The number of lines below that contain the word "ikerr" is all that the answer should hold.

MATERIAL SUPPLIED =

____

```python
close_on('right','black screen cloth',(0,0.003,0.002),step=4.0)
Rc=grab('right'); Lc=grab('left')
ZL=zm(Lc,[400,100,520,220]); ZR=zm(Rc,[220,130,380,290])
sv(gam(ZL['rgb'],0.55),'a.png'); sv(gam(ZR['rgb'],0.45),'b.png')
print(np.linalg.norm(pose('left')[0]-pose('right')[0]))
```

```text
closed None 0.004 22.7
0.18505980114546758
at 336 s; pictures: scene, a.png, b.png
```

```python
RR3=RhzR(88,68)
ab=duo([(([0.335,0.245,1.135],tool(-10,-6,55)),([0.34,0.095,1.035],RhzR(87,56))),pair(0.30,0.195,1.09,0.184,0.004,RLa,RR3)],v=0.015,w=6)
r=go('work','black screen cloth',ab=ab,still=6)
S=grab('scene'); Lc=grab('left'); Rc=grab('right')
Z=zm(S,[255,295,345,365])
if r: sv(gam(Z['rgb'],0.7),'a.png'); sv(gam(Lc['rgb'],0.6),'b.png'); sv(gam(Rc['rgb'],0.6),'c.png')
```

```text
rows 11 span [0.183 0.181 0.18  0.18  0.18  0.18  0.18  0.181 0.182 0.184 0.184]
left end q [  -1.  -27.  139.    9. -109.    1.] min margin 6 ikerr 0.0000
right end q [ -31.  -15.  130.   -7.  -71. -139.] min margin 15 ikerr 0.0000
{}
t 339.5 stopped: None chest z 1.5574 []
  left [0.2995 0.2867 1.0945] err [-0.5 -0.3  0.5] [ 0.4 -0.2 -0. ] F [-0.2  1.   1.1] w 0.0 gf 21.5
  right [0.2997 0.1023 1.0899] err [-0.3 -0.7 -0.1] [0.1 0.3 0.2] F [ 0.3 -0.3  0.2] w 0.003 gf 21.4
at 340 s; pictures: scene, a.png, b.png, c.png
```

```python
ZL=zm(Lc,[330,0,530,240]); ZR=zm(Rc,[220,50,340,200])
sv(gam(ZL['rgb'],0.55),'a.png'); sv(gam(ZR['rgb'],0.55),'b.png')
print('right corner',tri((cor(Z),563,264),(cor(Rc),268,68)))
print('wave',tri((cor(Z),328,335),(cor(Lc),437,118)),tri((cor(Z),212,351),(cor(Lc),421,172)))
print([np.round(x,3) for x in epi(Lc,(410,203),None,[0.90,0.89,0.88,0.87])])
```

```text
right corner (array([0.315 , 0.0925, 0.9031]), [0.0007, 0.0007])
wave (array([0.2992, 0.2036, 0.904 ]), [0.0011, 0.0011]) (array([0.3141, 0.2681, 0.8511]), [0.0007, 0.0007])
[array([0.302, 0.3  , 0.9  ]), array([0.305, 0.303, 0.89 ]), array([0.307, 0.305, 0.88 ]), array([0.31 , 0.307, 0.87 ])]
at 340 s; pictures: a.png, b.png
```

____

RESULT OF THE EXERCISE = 2